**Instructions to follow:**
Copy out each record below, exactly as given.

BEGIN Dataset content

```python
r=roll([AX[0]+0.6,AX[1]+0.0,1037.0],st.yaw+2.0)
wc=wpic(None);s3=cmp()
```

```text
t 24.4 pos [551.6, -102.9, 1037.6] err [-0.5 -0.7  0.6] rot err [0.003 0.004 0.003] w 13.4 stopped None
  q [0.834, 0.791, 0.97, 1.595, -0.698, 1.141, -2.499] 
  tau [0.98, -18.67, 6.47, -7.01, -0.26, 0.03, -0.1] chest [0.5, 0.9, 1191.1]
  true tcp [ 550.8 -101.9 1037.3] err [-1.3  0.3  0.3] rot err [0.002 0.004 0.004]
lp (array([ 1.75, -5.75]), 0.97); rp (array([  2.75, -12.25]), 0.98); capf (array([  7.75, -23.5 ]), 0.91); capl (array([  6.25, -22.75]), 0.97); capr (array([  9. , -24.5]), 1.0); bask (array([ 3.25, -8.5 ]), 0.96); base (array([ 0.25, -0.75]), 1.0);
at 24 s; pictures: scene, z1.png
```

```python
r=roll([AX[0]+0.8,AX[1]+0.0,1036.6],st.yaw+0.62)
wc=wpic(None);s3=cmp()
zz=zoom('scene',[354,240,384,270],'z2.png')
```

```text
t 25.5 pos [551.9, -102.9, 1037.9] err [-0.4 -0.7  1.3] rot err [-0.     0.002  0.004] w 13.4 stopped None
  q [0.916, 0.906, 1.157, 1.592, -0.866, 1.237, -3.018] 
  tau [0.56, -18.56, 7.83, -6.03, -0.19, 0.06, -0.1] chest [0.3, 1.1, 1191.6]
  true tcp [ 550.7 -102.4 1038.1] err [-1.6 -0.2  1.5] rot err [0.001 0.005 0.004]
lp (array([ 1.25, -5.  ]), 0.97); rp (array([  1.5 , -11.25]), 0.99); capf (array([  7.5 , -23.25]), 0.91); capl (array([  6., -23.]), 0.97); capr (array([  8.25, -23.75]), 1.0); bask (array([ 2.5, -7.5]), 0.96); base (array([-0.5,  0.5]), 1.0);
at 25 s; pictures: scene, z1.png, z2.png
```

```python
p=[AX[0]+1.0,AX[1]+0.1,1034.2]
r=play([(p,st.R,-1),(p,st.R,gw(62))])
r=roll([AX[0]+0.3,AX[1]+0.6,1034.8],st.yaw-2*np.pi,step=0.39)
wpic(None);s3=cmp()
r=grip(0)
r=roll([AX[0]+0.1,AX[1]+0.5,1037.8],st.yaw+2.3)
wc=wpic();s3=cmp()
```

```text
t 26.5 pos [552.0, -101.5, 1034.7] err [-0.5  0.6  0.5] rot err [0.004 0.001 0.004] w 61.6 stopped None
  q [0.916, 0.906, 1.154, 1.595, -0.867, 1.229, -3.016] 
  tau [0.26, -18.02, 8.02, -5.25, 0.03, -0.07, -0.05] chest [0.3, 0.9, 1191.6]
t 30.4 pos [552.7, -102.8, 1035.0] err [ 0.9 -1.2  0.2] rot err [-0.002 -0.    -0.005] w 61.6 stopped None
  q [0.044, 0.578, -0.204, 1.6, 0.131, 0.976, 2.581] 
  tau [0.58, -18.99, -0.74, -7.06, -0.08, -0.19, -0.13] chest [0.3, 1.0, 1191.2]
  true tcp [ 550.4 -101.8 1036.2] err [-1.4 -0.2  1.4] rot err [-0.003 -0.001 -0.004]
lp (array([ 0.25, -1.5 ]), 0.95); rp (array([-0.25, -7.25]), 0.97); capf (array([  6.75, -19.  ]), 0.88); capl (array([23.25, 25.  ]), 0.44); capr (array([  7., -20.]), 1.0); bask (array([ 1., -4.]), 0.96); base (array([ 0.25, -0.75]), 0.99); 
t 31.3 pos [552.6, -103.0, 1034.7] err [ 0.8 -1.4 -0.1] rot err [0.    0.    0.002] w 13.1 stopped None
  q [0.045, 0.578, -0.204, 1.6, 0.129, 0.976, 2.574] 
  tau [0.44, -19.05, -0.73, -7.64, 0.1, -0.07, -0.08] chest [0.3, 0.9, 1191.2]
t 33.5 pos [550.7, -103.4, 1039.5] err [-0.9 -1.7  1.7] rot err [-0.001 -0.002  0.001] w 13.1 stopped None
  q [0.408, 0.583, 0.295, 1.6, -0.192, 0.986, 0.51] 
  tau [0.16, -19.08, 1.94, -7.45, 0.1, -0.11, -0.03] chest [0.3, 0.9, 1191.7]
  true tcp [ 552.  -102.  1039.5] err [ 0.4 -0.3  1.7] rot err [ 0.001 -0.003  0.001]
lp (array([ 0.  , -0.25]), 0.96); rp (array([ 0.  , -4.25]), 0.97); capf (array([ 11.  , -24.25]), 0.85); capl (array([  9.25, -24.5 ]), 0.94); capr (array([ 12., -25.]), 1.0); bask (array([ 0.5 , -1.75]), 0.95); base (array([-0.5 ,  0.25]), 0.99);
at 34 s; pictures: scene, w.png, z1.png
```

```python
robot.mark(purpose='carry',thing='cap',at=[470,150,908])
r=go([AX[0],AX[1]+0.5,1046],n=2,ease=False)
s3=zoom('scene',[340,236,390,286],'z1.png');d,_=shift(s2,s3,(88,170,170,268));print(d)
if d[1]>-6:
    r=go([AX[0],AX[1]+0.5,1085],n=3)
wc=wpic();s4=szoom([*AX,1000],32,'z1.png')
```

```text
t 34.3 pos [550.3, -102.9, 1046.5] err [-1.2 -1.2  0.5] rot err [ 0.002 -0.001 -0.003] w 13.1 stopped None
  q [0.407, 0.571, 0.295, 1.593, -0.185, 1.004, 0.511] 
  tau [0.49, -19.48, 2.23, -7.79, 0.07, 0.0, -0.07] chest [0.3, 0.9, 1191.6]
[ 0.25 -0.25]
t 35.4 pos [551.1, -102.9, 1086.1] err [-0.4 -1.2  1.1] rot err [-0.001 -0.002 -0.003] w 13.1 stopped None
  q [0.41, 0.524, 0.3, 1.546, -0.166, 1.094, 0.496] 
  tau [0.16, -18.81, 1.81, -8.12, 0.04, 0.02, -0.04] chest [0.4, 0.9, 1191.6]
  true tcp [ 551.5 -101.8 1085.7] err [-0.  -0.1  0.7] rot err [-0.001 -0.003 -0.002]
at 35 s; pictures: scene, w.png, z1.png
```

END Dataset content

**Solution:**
```python
r=roll([AX[0]+0.6,AX[1]+0.0,1037.0],st.yaw+2.0)
wc=wpic(None);s3=cmp()
```

```text
t 24.4 pos [551.6, -102.9, 1037.6] err [-0.5 -0.7  0.6] rot err [0.003 0.004 0.003] w 13.4 stopped None
  q [0.834, 0.791, 0.97, 1.595, -0.698, 1.141, -2.499] 
  tau [0.98, -18.67, 6.47, -7.01, -0.26, 0.03, -0.1] chest [0.5, 0.9, 1191.1]
  true tcp [ 550.8 -101.9 1037.3] err [-1.3  0.3  0.3] rot err [0.002 0.004 0.004]
lp (array([ 1.75, -5.75]), 0.97); rp (array([  2.75, -12.25]), 0.98); capf (array([  7.75, -23.5 ]), 0.91); capl (array([  6.25, -22.75]), 0.97); capr (array([  9. , -24.5]), 1.0); bask (array([ 3.25, -8.5 ]), 0.96); base (array([ 0.25, -0.75]), 1.0);
at 24 s; pictures: scene, z1.png
```

```python
r=roll([AX[0]+0.8,AX[1]+0.0,1036.6],st.yaw+0.62)
wc=wpic(None);s3=cmp()
zz=zoom('scene',[354,240,384,270],'z2.png')
```

```text
t 25.5 pos [551.9, -102.9, 1037.9] err [-0.4 -0.7  1.3] rot err [-0.     0.002  0.004] w 13.4 stopped None
  q [0.916, 0.906, 1.157, 1.592, -0.866, 1.237, -3.018] 
  tau [0.56, -18.56, 7.83, -6.03, -0.19, 0.06, -0.1] chest [0.3, 1.1, 1191.6]
  true tcp [ 550.7 -102.4 1038.1] err [-1.6 -0.2  1.5] rot err [0.001 0.005 0.004]
lp (array([ 1.25, -5.  ]), 0.97); rp (array([  1.5 , -11.25]), 0.99); capf (array([  7.5 , -23.25]), 0.91); capl (array([  6., -23.]), 0.97); capr (array([  8.25, -23.75]), 1.0); bask (array([ 2.5, -7.5]), 0.96); base (array([-0.5,  0.5]), 1.0);
at 25 s; pictures: scene, z1.png, z2.png
```

```python
p=[AX[0]+1.0,AX[1]+0.1,1034.2]
r=play([(p,st.R,-1),(p,st.R,gw(62))])
r=roll([AX[0]+0.3,AX[1]+0.6,1034.8],st.yaw-2*np.pi,step=0.39)
wpic(None);s3=cmp()
r=grip(0)
r=roll([AX[0]+0.1,AX[1]+0.5,1037.8],st.yaw+2.3)
wc=wpic();s3=cmp()
```

```text
t 26.5 pos [552.0, -101.5, 1034.7] err [-0.5  0.6  0.5] rot err [0.004 0.001 0.004] w 61.6 stopped None
  q [0.916, 0.906, 1.154, 1.595, -0.867, 1.229, -3.016] 
  tau [0.26, -18.02, 8.02, -5.25, 0.03, -0.07, -0.05] chest [0.3, 0.9, 1191.6]
t 30.4 pos [552.7, -102.8, 1035.0] err [ 0.9 -1.2  0.2] rot err [-0.002 -0.    -0.005] w 61.6 stopped None
  q [0.044, 0.578, -0.204, 1.6, 0.131, 0.976, 2.581] 
  tau [0.58, -18.99, -0.74, -7.06, -0.08, -0.19, -0.13] chest [0.3, 1.0, 1191.2]
  true tcp [ 550.4 -101.8 1036.2] err [-1.4 -0.2  1.4] rot err [-0.003 -0.001 -0.004]
lp (array([ 0.25, -1.5 ]), 0.95); rp (array([-0.25, -7.25]), 0.97); capf (array([  6.75, -19.  ]), 0.88); capl (array([23.25, 25.  ]), 0.44); capr (array([  7., -20.]), 1.0); bask (array([ 1., -4.]), 0.96); base (array([ 0.25, -0.75]), 0.99); 
t 31.3 pos [552.6, -103.0, 1034.7] err [ 0.8 -1.4 -0.1] rot err [0.    0.    0.002] w 13.1 stopped None
  q [0.045, 0.578, -0.204, 1.6, 0.129, 0.976, 2.574] 
  tau [0.44, -19.05, -0.73, -7.64, 0.1, -0.07, -0.08] chest [0.3, 0.9, 1191.2]
t 33.5 pos [550.7, -103.4, 1039.5] err [-0.9 -1.7  1.7] rot err [-0.001 -0.002  0.001] w 13.1 stopped None
  q [0.408, 0.583, 0.295, 1.6, -0.192, 0.986, 0.51] 
  tau [0.16, -19.08, 1.94, -7.45, 0.1, -0.11, -0.03] chest [0.3, 0.9, 1191.7]
  true tcp [ 552.  -102.  1039.5] err [ 0.4 -0.3  1.7] rot err [ 0.001 -0.003  0.001]
lp (array([ 0.  , -0.25]), 0.96); rp (array([ 0.  , -4.25]), 0.97); capf (array([ 11.  , -24.25]), 0.85); capl (array([  9.25, -24.5 ]), 0.94); capr (array([ 12., -25.]), 1.0); bask (array([ 0.5 , -1.75]), 0.95); base (array([-0.5 ,  0.25]), 0.99);
at 34 s; pictures: scene, w.png, z1.png
```

```python
robot.mark(purpose='carry',thing='cap',at=[470,150,908])
r=go([AX[0],AX[1]+0.5,1046],n=2,ease=False)
s3=zoom('scene',[340,236,390,286],'z1.png');d,_=shift(s2,s3,(88,170,170,268));print(d)
if d[1]>-6:
    r=go([AX[0],AX[1]+0.5,1085],n=3)
wc=wpic();s4=szoom([*AX,1000],32,'z1.png')
```

```text
t 34.3 pos [550.3, -102.9, 1046.5] err [-1.2 -1.2  0.5] rot err [ 0.002 -0.001 -0.003] w 13.1 stopped None
  q [0.407, 0.571, 0.295, 1.593, -0.185, 1.004, 0.511] 
  tau [0.49, -19.48, 2.23, -7.79, 0.07, 0.0, -0.07] chest [0.3, 0.9, 1191.6]
[ 0.25 -0.25]
t 35.4 pos [551.1, -102.9, 1086.1] err [-0.4 -1.2  1.1] rot err [-0.001 -0.002 -0.003] w 13.1 stopped None
  q [0.41, 0.524, 0.3, 1.546, -0.166, 1.094, 0.496] 
  tau [0.16, -18.81, 1.81, -8.12, 0.04, 0.02, -0.04] chest [0.4, 0.9, 1191.6]
  true tcp [ 551.5 -101.8 1085.7] err [-0.  -0.1  0.7] rot err [-0.001 -0.003 -0.002]
at 35 s; pictures: scene, w.png, z1.png
```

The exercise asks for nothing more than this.